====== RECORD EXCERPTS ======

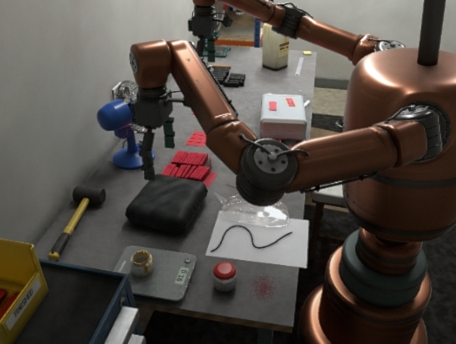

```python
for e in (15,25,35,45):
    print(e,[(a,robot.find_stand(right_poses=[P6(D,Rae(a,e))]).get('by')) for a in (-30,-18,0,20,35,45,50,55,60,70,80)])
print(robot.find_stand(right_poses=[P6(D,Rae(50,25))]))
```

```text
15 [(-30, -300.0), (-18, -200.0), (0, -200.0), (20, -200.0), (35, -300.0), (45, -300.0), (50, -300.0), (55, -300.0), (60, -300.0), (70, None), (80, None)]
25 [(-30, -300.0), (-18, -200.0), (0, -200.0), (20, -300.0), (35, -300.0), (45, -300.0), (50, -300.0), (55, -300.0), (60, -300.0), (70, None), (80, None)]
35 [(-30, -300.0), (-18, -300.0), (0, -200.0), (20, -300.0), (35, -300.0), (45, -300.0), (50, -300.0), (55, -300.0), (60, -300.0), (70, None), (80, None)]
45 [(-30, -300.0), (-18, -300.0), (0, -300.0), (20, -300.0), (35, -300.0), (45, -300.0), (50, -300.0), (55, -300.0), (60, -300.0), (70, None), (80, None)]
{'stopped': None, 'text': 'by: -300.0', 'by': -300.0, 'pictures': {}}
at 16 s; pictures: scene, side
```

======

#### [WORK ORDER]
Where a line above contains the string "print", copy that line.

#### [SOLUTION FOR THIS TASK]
    print(e,[(a,robot.find_stand(right_poses=[P6(D,Rae(a,e))]).get('by')) for a in (-30,-18,0,20,35,45,50,55,60,70,80)])
print(robot.find_stand(right_poses=[P6(D,Rae(50,25))]))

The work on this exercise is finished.